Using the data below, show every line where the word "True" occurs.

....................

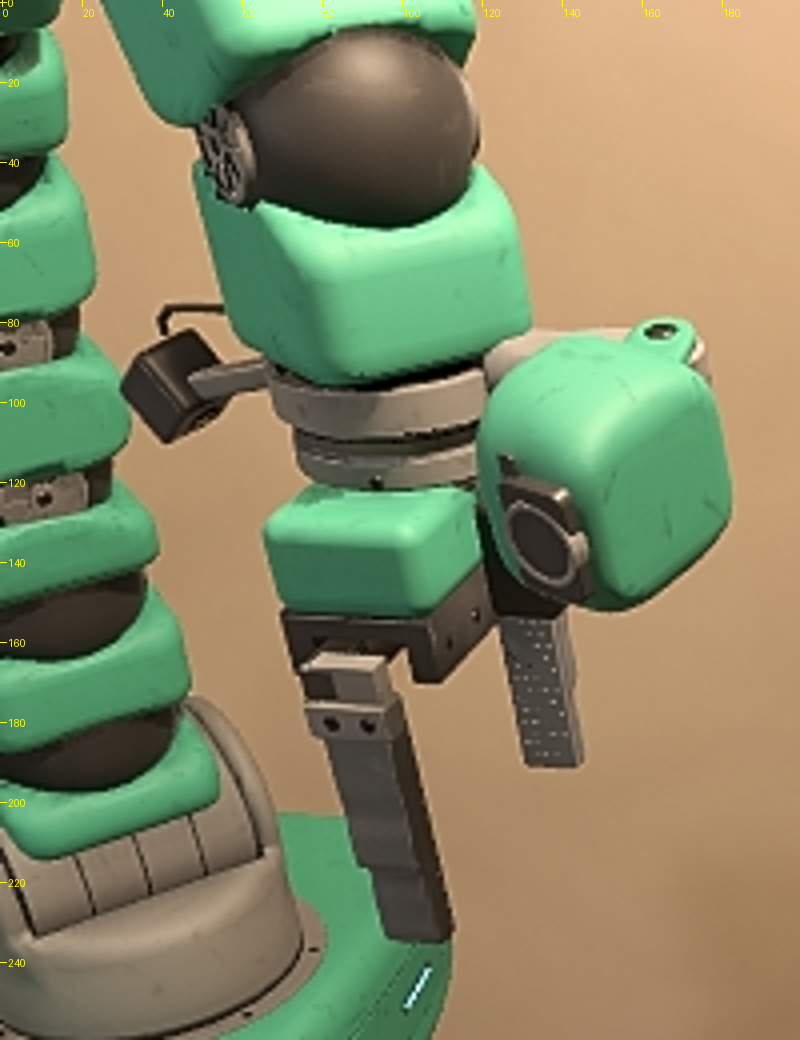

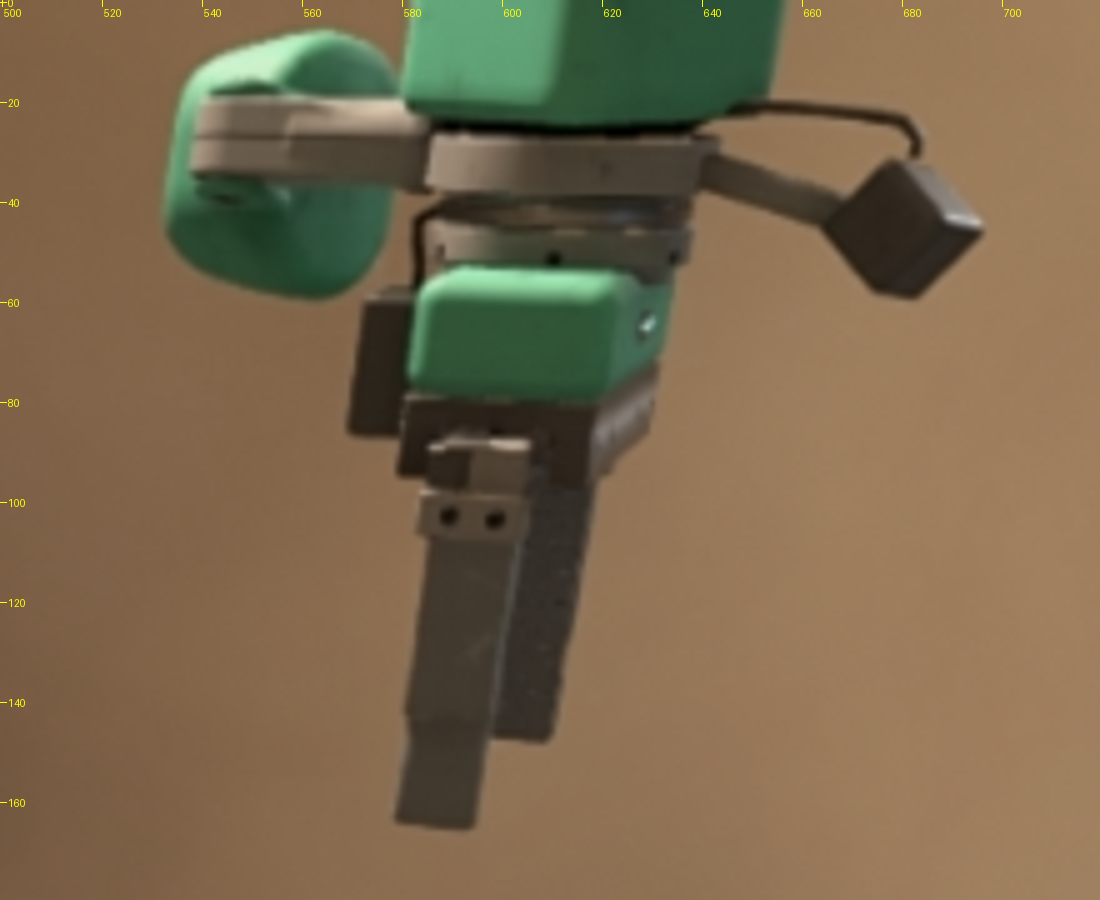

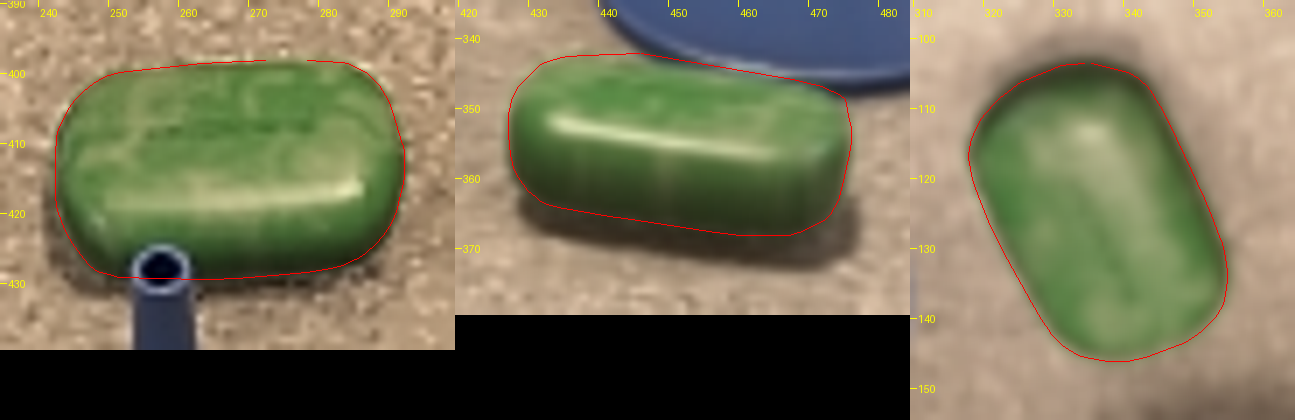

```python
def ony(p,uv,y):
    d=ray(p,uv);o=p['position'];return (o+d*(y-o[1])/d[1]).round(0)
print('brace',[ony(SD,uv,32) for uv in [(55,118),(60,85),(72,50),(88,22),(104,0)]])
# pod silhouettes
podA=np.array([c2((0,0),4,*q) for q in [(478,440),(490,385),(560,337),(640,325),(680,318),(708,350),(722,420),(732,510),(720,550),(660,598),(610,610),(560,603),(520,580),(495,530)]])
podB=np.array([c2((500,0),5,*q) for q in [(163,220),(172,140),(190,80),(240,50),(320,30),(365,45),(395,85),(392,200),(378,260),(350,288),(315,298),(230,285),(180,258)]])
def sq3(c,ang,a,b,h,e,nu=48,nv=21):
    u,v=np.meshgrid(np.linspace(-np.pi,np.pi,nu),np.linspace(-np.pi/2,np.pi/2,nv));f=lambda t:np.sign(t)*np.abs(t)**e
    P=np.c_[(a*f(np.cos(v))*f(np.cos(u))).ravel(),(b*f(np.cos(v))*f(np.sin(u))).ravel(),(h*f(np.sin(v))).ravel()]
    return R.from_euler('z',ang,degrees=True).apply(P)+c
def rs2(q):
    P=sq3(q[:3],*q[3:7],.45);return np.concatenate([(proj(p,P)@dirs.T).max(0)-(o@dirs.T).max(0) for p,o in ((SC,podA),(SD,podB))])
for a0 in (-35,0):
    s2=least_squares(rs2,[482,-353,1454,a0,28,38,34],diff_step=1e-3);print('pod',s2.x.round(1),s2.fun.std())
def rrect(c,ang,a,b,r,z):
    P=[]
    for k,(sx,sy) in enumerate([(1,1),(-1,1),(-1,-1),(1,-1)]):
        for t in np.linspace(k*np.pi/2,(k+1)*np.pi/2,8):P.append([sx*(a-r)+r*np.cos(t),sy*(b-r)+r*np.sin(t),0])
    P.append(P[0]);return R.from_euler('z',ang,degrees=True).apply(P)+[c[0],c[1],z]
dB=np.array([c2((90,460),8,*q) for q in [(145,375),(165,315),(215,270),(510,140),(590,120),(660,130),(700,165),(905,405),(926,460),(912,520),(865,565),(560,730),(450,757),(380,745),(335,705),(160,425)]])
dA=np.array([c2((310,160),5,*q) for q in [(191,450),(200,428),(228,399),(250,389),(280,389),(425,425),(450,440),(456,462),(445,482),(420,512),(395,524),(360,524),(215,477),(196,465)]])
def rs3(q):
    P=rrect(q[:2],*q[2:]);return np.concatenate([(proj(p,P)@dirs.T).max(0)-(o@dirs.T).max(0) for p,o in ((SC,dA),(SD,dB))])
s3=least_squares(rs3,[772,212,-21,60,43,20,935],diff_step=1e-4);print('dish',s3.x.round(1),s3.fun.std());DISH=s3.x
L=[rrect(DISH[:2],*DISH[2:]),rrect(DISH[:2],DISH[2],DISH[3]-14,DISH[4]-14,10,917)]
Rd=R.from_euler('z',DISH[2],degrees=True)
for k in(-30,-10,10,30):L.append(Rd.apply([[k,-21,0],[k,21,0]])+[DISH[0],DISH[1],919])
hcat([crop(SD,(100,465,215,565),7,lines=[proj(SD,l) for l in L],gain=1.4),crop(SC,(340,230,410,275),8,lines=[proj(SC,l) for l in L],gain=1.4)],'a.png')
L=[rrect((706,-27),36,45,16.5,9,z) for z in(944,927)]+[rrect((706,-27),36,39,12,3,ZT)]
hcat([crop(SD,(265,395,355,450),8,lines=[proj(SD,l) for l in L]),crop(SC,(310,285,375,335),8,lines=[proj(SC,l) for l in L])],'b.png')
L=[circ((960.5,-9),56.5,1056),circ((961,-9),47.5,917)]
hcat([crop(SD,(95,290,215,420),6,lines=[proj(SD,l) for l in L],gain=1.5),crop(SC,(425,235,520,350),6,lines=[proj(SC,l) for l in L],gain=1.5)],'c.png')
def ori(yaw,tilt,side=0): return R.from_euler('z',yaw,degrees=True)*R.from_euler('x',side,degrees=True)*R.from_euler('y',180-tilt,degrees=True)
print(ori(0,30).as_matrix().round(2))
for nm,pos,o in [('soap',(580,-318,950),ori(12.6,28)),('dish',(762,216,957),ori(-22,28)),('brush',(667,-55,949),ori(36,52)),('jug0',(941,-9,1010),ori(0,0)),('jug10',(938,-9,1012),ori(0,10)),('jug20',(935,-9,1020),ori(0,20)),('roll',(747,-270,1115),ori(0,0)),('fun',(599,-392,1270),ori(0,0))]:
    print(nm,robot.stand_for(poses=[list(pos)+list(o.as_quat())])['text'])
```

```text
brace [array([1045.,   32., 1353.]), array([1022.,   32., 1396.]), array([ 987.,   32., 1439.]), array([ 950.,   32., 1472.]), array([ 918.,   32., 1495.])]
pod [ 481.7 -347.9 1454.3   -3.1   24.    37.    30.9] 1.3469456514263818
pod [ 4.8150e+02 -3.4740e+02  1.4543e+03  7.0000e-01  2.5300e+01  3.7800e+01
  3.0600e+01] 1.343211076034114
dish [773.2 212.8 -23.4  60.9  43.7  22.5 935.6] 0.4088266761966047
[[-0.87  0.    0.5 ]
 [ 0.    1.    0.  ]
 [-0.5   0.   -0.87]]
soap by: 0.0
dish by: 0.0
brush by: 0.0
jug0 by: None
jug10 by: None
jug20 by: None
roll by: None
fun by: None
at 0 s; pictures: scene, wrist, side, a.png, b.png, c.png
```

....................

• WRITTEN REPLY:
    return R.from_euler('z',ang,degrees=True).apply(P)+c
    P.append(P[0]);return R.from_euler('z',ang,degrees=True).apply(P)+[c[0],c[1],z]
Rd=R.from_euler('z',DISH[2],degrees=True)
def ori(yaw,tilt,side=0): return R.from_euler('z',yaw,degrees=True)*R.from_euler('x',side,degrees=True)*R.from_euler('y',180-tilt,degrees=True)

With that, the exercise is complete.